JAKARTA, KOMPAS — Temuan jejak tsunami tua di bagian selatan Pulau Jawa, Bali, Lombok, dan Sumba menuntut perubahan strategi pembangunan di kawasan ini. Sebanyak 3 juta penduduk tinggal di atas deposit tsunami. Mitigasi bencana harus diperhitungkan agar risiko korban dan kerugian bencana bisa diminimalkan.
”Kajian paleotsunami merupakan alat yang paling otentik untuk membuktikan kejadian tsunami pada masa lalu. Apalagi data sejarah sangat terbatas dan bisa berubah. Sejarah bisa menjadi mitos dan sebaliknya, terkonstruksi konstruksi budaya,” kata ahli tsunami Badan Pengkajian dan Penerapan Teknologi (BPPT), Widjo Kongko, Minggu (6/8), di Jakarta.
Widjo menyampaikan hal ini terkait dengan temuan geolog Amerika Serikat, Ron Harris, dan tim Pusat Geoteknologi Lembaga Ilmu Pengetahuan Indonesia (LIPI), yang menemukan jejak tsunami di selatan Jawa, Bali, Lombok, dan Sumba.
”Formalnya memang harus ada publikasi paper ilmiahnya. Tetapi, temuan-temuan awal ini mengonfirmasi tentang kerentanan pesisir yang berhadap zona subduksi Samudra Hindia,” katanya.
Temuan ini, ujar Widjo, harus disikapi oleh penentu kebijakan dalam merumuskan perencanaan pembangunan di kawasan ini. Apalagi, sebagian kawasan yang telah dipetakan rentan tsunami itu saat ini telah berkembang menjadi pusat ekonomi baru.
”Semua pihak harus satu suara untuk melaksanakan Undang-Undang Nomor 24 Tahun 2007 yang menyebutkan bahwa pembangunan harus berbasiskan mitigasi bencana,” katanya.
Widjo menambahkan, pembangunan di daerah rentan tsunami ini harus sampai pada analisis risiko bencana dan strategi mitigasinya. ”Tidak cukup hanya dengan kajian ancaman bencananya. Dalam kasus rencanan pembangunan Bandara di Yogyakarta, yang dilakukan baru kajian ancaman bencananya,” katanya.
Kepala Badan Meteorologi, Klimatologi, dan Geofisika (BMKG) Andi Eka Sakya mengatakan, kajian dan berbagai temuan baru harus mendorong perubahan paradigma dalam membangun. ”Tsunami memang bersifat jangka panjang, tetapi bisa terjadi tiba-tiba dan merusak. Temuan-temuan ini harus menjadi peringatan dini,” ujarnya.
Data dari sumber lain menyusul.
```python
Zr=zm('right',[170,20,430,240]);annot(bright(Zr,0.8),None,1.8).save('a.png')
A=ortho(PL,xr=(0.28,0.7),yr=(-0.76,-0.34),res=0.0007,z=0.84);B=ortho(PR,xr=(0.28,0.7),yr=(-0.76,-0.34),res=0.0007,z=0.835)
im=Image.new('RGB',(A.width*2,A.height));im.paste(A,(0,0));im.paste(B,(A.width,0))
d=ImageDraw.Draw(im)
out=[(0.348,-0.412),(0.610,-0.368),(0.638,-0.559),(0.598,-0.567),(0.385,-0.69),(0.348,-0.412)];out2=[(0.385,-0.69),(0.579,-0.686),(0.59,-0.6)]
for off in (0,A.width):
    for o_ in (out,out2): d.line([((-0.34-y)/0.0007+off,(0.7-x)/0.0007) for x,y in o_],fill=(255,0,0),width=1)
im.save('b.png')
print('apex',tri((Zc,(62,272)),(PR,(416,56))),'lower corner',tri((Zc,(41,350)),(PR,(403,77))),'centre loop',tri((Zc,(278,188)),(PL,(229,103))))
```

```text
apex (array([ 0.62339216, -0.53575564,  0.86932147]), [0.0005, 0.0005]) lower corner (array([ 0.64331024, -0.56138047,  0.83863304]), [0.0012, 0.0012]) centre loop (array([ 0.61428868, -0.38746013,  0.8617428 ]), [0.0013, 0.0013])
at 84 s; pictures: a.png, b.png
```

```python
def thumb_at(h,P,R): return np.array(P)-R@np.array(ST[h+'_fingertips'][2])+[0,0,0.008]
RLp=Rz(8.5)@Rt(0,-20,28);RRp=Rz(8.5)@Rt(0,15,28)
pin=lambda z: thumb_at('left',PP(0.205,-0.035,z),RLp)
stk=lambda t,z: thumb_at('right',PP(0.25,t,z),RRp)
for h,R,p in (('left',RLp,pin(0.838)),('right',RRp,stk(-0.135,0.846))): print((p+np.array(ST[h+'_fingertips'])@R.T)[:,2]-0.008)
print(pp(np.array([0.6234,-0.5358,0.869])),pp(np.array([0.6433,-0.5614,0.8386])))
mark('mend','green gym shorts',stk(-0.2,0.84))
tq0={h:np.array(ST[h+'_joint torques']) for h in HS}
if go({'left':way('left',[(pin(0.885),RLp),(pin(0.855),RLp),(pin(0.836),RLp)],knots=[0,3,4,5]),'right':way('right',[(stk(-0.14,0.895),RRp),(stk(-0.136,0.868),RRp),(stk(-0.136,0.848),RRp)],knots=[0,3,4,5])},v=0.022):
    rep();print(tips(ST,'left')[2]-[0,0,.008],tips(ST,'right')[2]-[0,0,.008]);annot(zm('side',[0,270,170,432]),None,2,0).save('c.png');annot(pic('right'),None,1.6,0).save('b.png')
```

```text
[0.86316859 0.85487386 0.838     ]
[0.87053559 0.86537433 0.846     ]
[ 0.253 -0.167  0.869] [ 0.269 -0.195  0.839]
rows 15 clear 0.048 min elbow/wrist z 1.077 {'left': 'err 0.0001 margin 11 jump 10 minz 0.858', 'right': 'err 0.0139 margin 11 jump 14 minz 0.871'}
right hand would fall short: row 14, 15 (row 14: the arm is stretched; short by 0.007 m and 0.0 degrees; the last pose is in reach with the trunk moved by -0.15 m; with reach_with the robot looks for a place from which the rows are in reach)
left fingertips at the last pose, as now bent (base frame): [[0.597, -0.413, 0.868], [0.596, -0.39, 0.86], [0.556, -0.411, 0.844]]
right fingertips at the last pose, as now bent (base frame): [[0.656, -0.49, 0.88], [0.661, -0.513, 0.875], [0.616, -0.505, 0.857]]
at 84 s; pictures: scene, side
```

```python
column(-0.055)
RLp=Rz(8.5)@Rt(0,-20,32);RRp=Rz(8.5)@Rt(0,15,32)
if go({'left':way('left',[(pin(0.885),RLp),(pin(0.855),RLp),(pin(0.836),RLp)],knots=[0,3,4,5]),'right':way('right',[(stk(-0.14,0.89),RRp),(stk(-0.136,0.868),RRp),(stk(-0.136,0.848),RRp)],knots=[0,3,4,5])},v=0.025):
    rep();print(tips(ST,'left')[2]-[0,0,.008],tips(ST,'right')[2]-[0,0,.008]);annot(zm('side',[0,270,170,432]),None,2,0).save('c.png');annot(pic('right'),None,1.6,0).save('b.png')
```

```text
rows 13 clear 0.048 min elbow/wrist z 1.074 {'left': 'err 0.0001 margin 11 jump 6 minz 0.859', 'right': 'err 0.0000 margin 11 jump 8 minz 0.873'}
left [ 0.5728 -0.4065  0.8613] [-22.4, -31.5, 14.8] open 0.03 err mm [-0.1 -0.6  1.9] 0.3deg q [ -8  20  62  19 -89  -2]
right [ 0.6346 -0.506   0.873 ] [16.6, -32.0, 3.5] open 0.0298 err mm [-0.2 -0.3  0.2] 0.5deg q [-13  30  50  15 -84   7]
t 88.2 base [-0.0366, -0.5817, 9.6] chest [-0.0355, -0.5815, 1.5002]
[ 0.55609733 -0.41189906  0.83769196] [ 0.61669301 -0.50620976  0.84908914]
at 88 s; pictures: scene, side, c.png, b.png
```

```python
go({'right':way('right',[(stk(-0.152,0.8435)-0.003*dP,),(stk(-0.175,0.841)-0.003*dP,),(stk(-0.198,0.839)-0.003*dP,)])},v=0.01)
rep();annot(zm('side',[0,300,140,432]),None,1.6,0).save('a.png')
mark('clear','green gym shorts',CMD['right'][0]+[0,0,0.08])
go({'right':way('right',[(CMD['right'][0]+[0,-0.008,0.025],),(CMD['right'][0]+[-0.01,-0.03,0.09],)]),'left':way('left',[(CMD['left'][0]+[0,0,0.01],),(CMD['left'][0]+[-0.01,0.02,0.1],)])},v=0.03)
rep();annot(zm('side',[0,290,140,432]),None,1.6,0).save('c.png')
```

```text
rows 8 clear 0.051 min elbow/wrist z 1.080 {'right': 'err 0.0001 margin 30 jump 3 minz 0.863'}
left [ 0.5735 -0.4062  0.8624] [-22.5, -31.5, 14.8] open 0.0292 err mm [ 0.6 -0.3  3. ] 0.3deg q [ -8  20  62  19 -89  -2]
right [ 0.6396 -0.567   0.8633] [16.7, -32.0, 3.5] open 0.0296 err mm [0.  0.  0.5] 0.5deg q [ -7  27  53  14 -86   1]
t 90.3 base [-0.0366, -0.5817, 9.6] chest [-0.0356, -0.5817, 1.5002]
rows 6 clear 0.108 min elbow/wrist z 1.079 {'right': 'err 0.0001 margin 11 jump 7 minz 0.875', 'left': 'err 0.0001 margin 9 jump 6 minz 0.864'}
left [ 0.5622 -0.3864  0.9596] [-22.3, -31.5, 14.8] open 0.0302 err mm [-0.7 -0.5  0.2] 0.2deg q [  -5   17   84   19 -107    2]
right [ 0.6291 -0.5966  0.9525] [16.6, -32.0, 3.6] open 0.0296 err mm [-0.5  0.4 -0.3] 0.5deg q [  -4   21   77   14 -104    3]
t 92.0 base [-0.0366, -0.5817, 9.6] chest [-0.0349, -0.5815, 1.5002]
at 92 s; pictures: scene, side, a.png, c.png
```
Investasi pembangunan harus memperhitungkan risiko ini. ”Mungkin biaya bangunan akan menjadi lebih mahal, tetapi untuk jangka panjang akan lebih aman. Apalagi ini soal nyawa orang sehingga harus diupayakan agar konstruksi yang dibangun sesuai dengan standar keamanan dan tidak justru menambah risiko,” kata Andi.
Andi meyakini, teknologi bisa menjawab kerentanan di kawasan bencana ini asal dilakukan dengan benar. ”Selama ini korban tidak terjadi karena gempa atau tsunami, tetapi karena kesalahan dalam pembangunan,” katanya.
Evakuasi mandiri
Dalam lokakarya di BMKG pada Jumat (4/8), selain menyampaikan temuannya tentang jejak tsunami, Ron Harris juga memaparkan hasil survei tim sosial. ”Dari survei kami, sebagian besar masyarakat di Palabuhanratu, Pacitan, dan Pangandaran memilih menunggu sirene sebagai penanda tsunami. Namun, dalam praktiknya, sistem ini sering tidak berjalan. Banyak sirene rusak,” katanya.
Oleh karena itu, Harris mengusulkan masyarakat agar dikenalkan prinsip evakuasi mandiri. Salah satu wujudnya adalah menyosialisasikan gagasan 20:20:20. ”Jika terjadi gempa 20 detik lamanya, harus segera mengungsi karena 20 menit kemudian bisa terjadi tsunami. Minimal lari ke lokasi di ketinggian 20 meter,” katanya.
Menanggapi hal ini, Andi mengatakan, peringatan dini tsunami harus disesuaikan dengan karakter tiap daerah. Beberapa wilayah rentan tsunami memiliki potensi terdampak tsunami lebih cepat dari 20 menit, misalnya di daerah Ambon yang jarak sumber gempa dan kawasan permukiman sangat dekat.
”Memang sangat penting evakuasi mandiri. Namun, pemetaan harus dilakukan berdasarkan karakter tiap daerah,” kata Andi.